La figura del escritor profesional se acopla a esta maniobra que busca, ante todo, controlar la carga subversiva de lo inútil, de lo hecho por que sí, por el solo gusto de hacerlo. El resultado son textos que desde la primera frase evidencian la falta de amor (oh, amor, qué palabra); falta de amor por el proceso, por las palabras y la música que las sostienen, todo aquello que está más allá o más acá del tema, el proyecto y las ideas. Se respira esa falta de amor, los textos se delatan solos, cuerpos escritos bajo quirúrgicos procedimientos que buscan el resultado inmediato, el logro cosmético de una apariencia venal.
En un deporte altamente mercantilizado como el fútbol, Bielsa trajo de regreso el ideal del amateurismo, no como un volón utópico o demagógico que pretenda por sí solo derrotar los intereses transnacionales (loco, pero no tanto), sino como una apelación a los jugadores, los artistas, para que mantengan ese fuego sagrado del origen, en el barrio, y le permitan al fútbol conservar así, en un mínimo reservorio de decencia, su condición esencial de juego.
El amateurismo como forma de amor y rebeldía, el goce impune de lo inútil, como la pasión del hincha en el tablón o las pichangas de vida o muerte entre los amigos.

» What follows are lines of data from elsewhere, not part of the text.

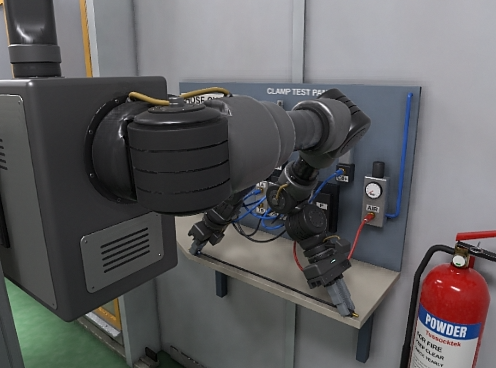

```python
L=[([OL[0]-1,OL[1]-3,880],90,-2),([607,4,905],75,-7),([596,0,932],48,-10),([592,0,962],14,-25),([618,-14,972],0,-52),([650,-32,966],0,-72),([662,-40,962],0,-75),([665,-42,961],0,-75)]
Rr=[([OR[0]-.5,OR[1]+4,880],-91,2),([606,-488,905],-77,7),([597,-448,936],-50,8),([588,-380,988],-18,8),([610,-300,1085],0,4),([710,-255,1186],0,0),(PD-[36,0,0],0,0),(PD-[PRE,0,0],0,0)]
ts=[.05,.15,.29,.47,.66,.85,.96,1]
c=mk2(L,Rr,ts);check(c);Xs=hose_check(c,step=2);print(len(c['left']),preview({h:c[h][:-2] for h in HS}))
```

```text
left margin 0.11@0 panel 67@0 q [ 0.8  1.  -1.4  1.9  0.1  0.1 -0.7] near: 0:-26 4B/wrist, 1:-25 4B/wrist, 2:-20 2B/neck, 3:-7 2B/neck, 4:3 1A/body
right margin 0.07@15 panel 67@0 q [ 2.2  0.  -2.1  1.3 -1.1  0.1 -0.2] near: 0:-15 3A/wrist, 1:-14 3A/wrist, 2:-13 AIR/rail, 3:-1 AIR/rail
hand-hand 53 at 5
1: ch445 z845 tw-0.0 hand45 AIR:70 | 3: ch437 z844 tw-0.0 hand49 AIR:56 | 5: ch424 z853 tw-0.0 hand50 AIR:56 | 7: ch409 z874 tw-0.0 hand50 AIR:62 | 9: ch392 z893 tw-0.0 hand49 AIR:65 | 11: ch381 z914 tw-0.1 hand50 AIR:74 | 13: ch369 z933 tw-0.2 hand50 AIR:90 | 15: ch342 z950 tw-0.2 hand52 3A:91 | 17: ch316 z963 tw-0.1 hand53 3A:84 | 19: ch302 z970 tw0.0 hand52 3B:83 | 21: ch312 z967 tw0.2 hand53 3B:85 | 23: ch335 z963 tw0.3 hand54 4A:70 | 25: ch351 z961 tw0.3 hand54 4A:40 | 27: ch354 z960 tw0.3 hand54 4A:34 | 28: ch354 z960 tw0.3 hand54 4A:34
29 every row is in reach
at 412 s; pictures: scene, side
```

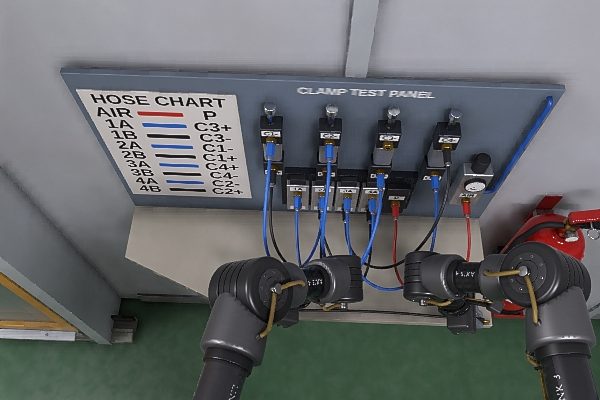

También para el juego de la lectura que, ya fuera del colegio, sigue acosado por múltiples prescripciones que intentan controlarlo, evitar los desbordes, la pérdida de tiempo. Atenta a las exigencias que imponen los calendarios de novedades, Szymborska opta por declararse “una lectora amateur” y establecer con su Lecturas no obligatorias un mapa caprichoso que desconfigura los tiempos del aparato editorial.

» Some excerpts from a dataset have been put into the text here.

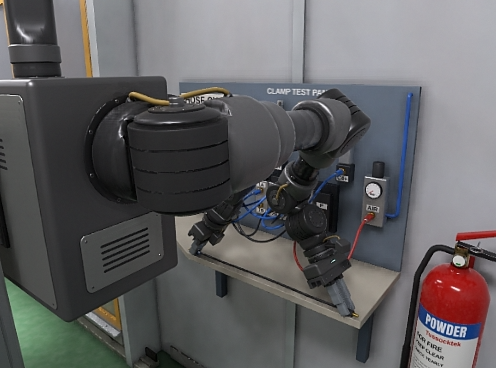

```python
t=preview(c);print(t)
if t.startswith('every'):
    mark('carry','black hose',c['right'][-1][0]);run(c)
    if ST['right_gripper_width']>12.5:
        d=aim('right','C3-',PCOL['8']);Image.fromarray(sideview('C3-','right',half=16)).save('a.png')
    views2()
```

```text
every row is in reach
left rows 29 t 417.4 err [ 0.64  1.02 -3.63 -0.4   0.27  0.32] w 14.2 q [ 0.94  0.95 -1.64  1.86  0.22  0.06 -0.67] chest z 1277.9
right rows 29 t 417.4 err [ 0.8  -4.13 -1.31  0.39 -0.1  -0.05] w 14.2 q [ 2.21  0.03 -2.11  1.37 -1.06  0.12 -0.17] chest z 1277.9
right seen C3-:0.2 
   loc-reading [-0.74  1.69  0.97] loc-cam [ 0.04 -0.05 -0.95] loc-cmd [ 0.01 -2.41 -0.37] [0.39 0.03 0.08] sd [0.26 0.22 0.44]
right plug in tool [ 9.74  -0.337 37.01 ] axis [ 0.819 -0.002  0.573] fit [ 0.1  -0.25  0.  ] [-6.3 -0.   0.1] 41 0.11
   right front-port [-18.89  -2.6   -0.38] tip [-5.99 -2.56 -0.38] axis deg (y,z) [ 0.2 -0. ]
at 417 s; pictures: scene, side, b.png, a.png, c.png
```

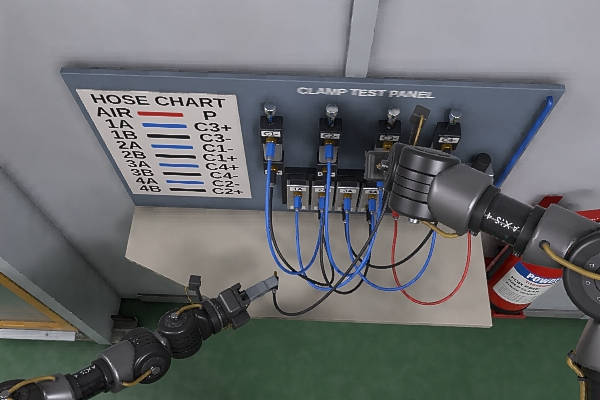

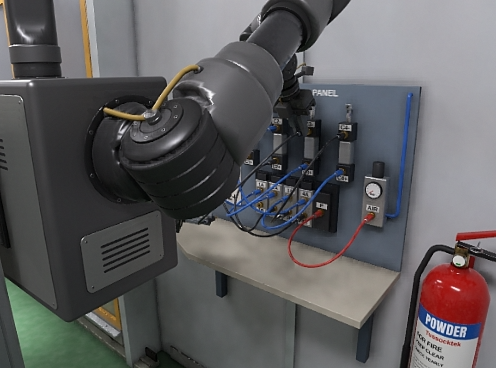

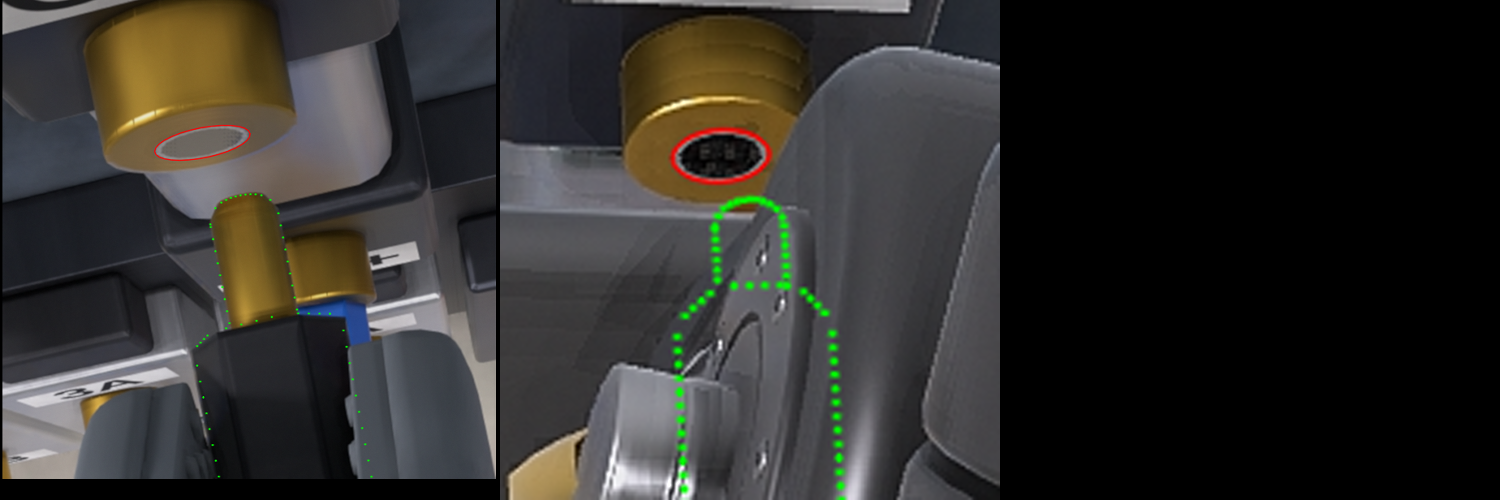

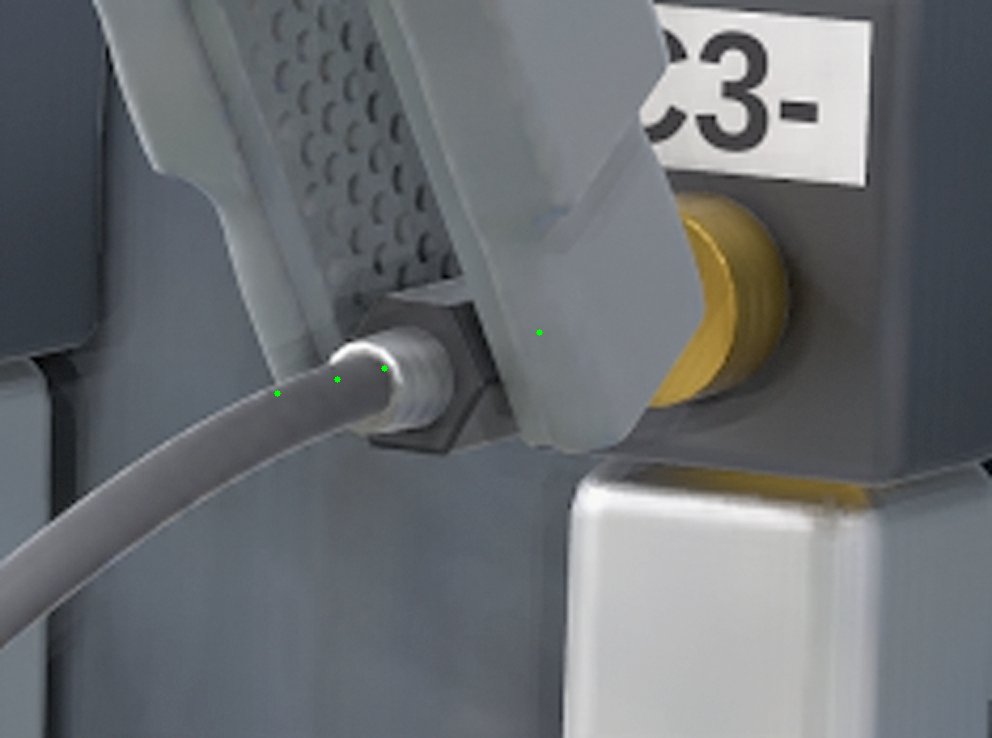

Quizás si el mayor representante y defensor de este espíritu amateur en la escritura es Mario Levrero, ese niño calvo y con gafas gruesas, que confinado a un barrio silencioso de Montevideo, llevó el juego a sus posibilidades extremas, en el universo de la autoficción, el extrañamiento, el cómic de aventuras, el cuento infantil y hasta la divulgación seudocientífica. Fue su negación a “hacer carrera” la que le permitió la libertad suficiente para escribir lo que quería y necesitaba, y para concentrarse también en el cuerpo que escribe, la mano que se desplaza por el papel o percute el teclado. Se instaló así, para siempre, como un modelo de escritor que incomoda, piedra en el zapato en la carrera funcionaria del escritor profesional, forma radical de rebelarse al fetiche de la eficiencia capitalista.
Levrero como una “persona que escribe”, según la denominación de Hebe Uhart en el primer mandamiento de su decálogo (más uno), donde la negación del escritor profesional funciona como requisito básico para ser admitido en la fiesta de la escritura. Ambos, Levrero y Uhart, recomponen en la práctica la épica gozosa que la escritura y la lectura necesitan para procrear y sobrevivir en tiempos difíciles.